Opposés à la Slovaquie, les Bleus ont remporté dans la douleur leur
premier match de qualification de Coupe Davis (3−1) dans le Chaudron du Portel (Pas-de-Calais). Si l’essentiel s’est joué sur le court, l’ambiance festive insufflée par la Tribune Bleue a contribué à transformer les doutes tricolores en victoire. Reportage.
« Vous pouvez être présent à 13h23 pour le clapping ? » Prévenue à la dernière minute par la Fédération française de tennis, c’est dans la précipitation et le stress que le weekend commence pour la Tribune Bleue. Appelés à monter sur scène pour faire monter l’ambiance, Samuel et Augustin, deux étudiants qui ont fondé le collectif en 2024, traversent le globe pour soutenir les joueurs français. Pendant les matchs, ils préparent des chants personnalisés pour les joueurs, dynamisent les rencontres aux tambours et organisent des événements soutenus par la FFT. « Tu peux garer la voiture, on doit vraiment y aller là » peste Samuel, co-fondateur du collectif. Les fouilles interminables des services de sécurité ralentissent les spectateurs, au grand dam d’Augustin, l’autre fondateur du collectif. « Ils nous préviennent toujours à la dernière minute », s’exclame ce dernier avant de se diriger sur le terrain.

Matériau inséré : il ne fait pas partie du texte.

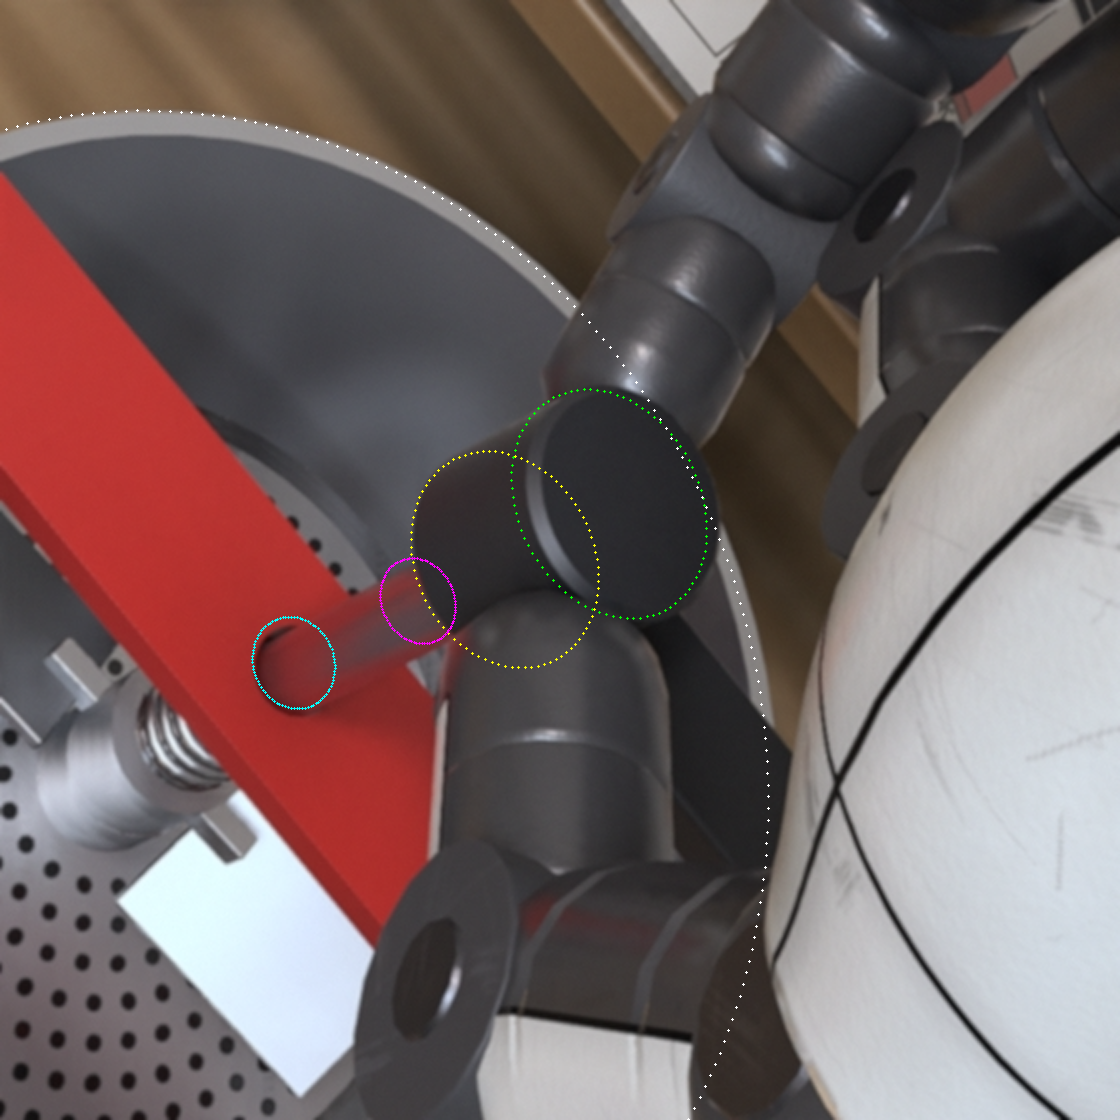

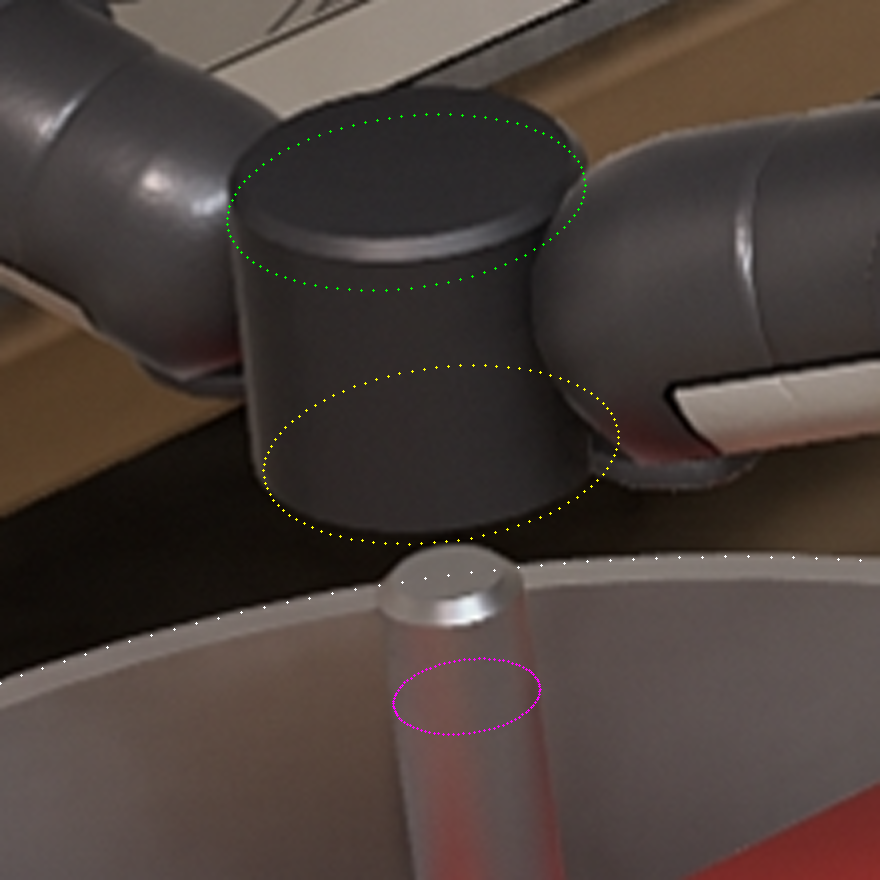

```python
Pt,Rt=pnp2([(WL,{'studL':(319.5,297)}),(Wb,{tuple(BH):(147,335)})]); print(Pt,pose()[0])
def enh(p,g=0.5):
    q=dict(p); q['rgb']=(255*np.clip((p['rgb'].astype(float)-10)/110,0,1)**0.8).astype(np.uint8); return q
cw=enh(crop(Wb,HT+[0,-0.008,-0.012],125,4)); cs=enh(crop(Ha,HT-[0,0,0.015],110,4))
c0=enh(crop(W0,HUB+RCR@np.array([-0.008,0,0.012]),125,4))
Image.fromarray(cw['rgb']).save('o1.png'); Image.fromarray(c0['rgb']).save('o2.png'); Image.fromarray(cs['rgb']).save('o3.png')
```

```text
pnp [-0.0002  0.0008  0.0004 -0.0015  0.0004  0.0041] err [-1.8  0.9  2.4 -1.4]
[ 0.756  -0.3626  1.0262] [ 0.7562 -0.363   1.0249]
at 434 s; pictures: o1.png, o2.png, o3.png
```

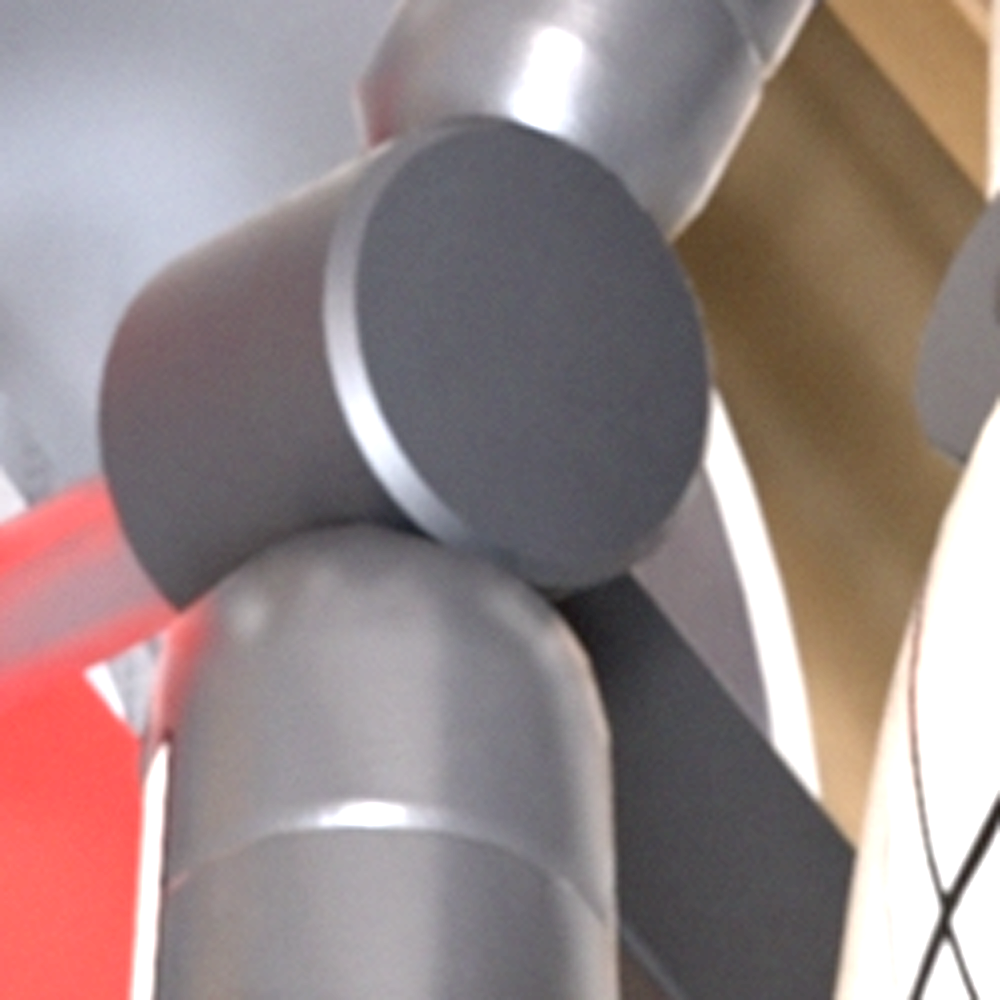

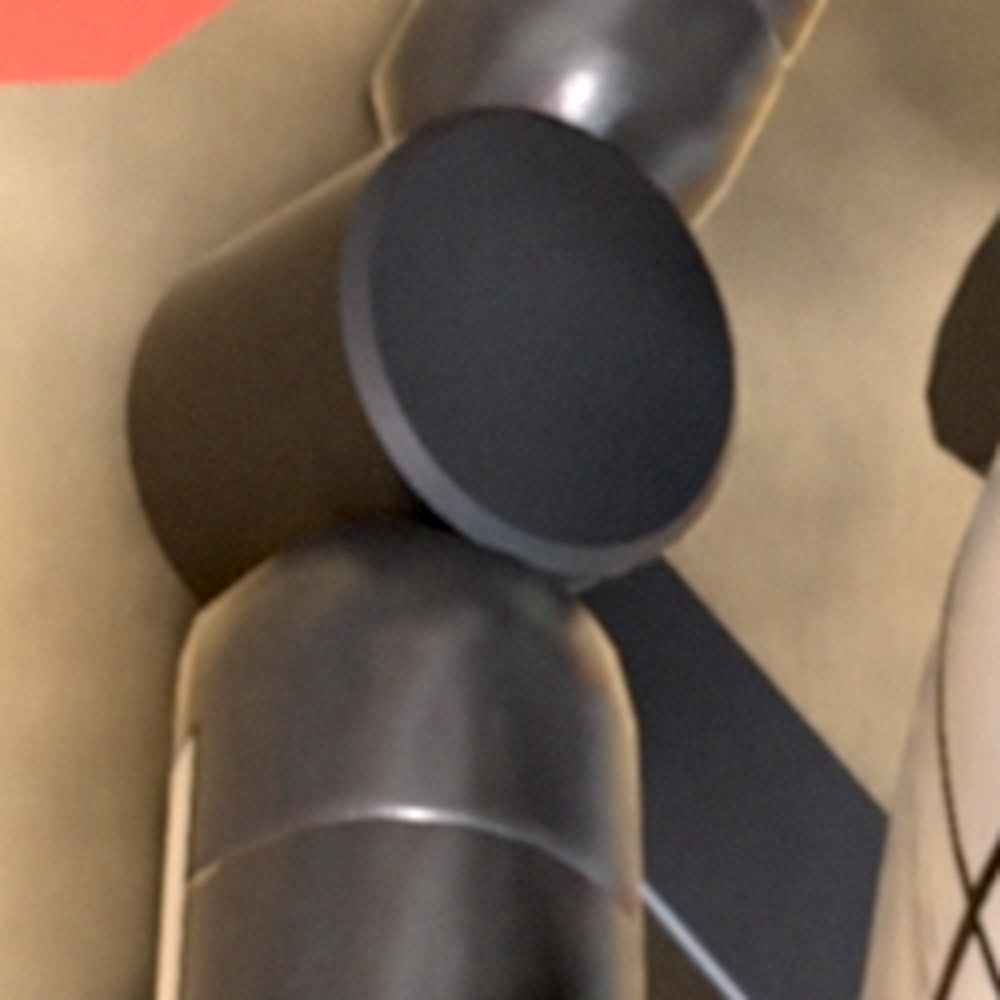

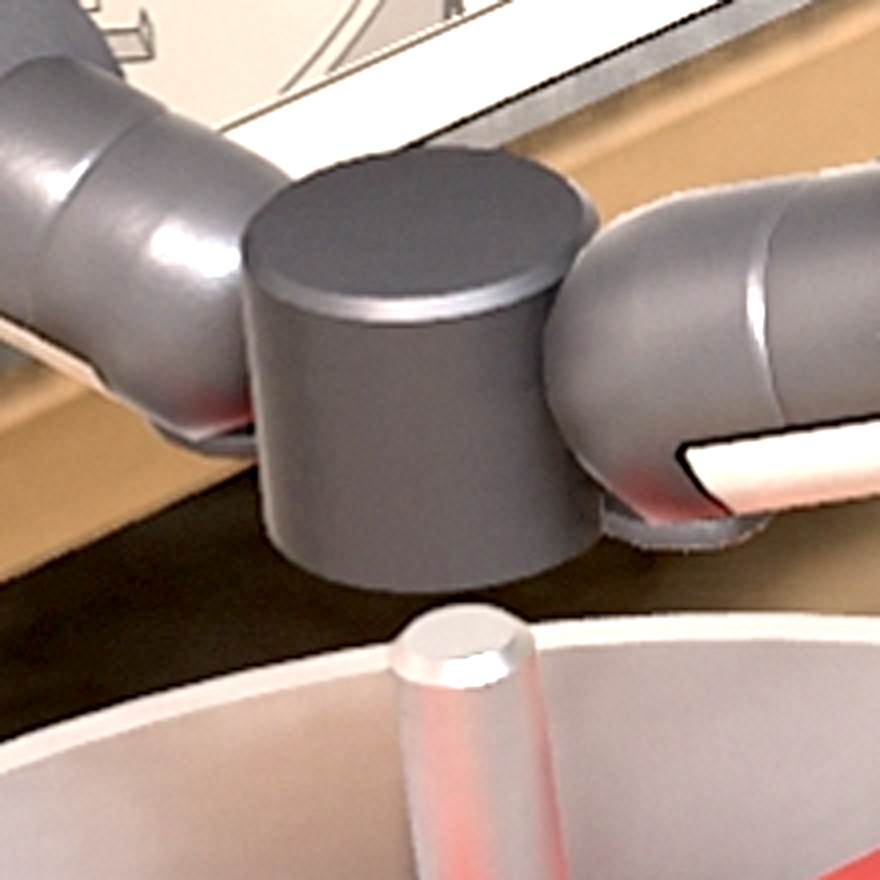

Les pieds posés sur la résine du Chaudron, enceinte emblématique du basket boulonnais avec ses 4000 places, le stress monte. Les lumières s’éteignent enfin, c’est le moment. Sous les applaudissements, Samuel, Augustin et Agathe, supportrice acharnée qui s’est déplacée malgré ses béquilles, font lever les spectateurs. « C’est vraiment une super ambiance où on avait une belle proximité avec les joueurs (…) notre objectif est vraiment de mettre de la voix dans les tribunes pour les Français, en respectant évidemment l’adversaire », confie Samuel avant de dégainer son micro vers la foule.

Une ambiance survoltée qui fait la différence sur le court
« Aux armes ! Aux armes ! Nous sommes les Français, et nous allons gagner ! ». Reprise par un stade en ébullition, ces cris de ralliement galvanisent les joueurs sur le terrain. Pendant deux jours, les chansons de la Tribune Bleue, devenues peu à peu la marque de fabrique de ces passionnés, ont accompagné les performances des Bleus jusqu’à la victoire. « Sans vous, je ne pense pas qu’Arthur (Rinderknech) aurait remporté en deux sets (…) Vous faites la différence. » confirme Pierre-Hugues Herbert après sa victoire en double contre la paire slovaque.
Après 48h à s’époumoner, les membres de la Tribune Bleue ont pu profiter du banquet offert par la Fédération après la victoire des Bleus (3−1) face à la Slovaquie. Bénévoles, joueurs, staffs, tous se rejoignent dans la joie de déguster les petits fours et les bières fraîches à l’issue d’une journée bien remplie. Le moteur allumé comme seule discussion, le retour en voiture est resté bien silencieux en attendant la prochaine destination, le Challenger de Lille.